La colère de l'Élysée serait liée au fait que le chercheur auteur de la tribune n'aurait pas suivi les consignes d'interprétation contenues dans un message envoyé par le service de presse de l'Elysée, via une boucle WhatsApp, aux journalistes présents lors du voyage de presse.

Des historiens intéressés par l'analyse du politiste et choqués par cette dépublication

Fabrice Riceputi, chercheur associé à l'Institut d'histoire du temps présent (IHTP), a exprimé à Arrêt sur images son soutien à Paul Max Morin. « Tout le monde a bien compris qu'Emmanuel Macron ne pouvait parler que des 132 ans de colonisation et des 60 ans qui ont suivi. J'ai été choqué, et je pense que nous avons été très nombreux à être choqués, y compris en Algérie, par cette façon de résumer des relations qui ne sont pas du tout une histoire d'amour ». Selon lui, ce discours « relève toujours de ce déni fondamental, de ce refus d'admettre que la France a été une puissance agresseuse, occupante, colonisatrice ». Et « après la colonisation, le sort des travailleurs algériens en France ne relève pas vraiment de l'histoire d'amour ».

Un point de vue partagé par l'historien Gilles Manceron qui a répondu à ce même média : « La relation entre la France et l'Algérie a été émaillée, surtout entre 1930 et 1962, d'un rapport de domination consécutif à une conquête : est-ce que le terme d'amour est adéquat pour désigner cela ? Et pour ce qui est de l'Algérie indépendante, les 60 ans qui nous en séparent sont toujours habités par les conséquences de cette domination coloniale ». Tout en ajoutant : « Je m'étonne de la manière dont un désaveu ait pu être publié de cette façon par le journal, sans le signer d'un nom. On a une réponse qui vient d'une autorité indéterminée ».

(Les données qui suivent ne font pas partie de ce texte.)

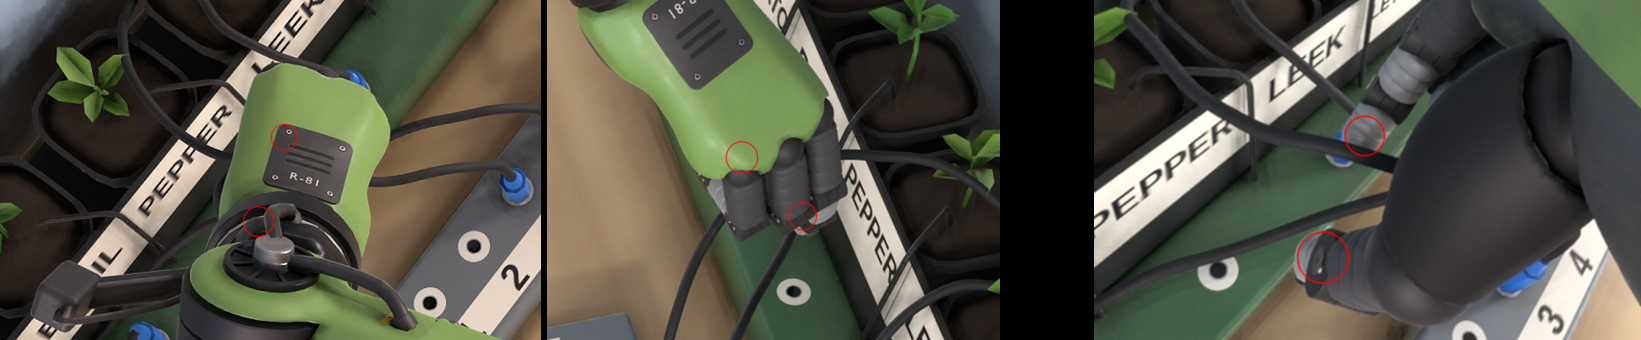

Quant à la « dépublication » de la tribune, elle est contestée par la spécialiste de la guerre d'indépendance algérienne Sylvie Thénault : « Je suis très surprise de cette pratique qui ne me semble pas conforme aux normes journalistiques. Il me semble que si une tribune pose un problème de contenu, le plus juste est d'offrir un droit de réponse à celui ou celle qui en conteste le contenu. Je ne comprends pas cette dépublication, et elle m'inquiète non pas comme historienne mais comme citoyenne ».

Membres de la rédaction du Blog Histoire coloniale et postcoloniale de Mediapart et du site histoirecoloniale.net, nous sommes aussi des lecteurs fidèles du quotidien Le Monde où des journalistes talentueux apportent des analyses utiles.

Cette décision incroyable prise au nom du journal apparait comme imposée à ces journalistes par des actionnaires.

Telle est notre inquiétude.

François Gèze, Gilles Manceron, Fabrice Riceputi, Alain Ruscio.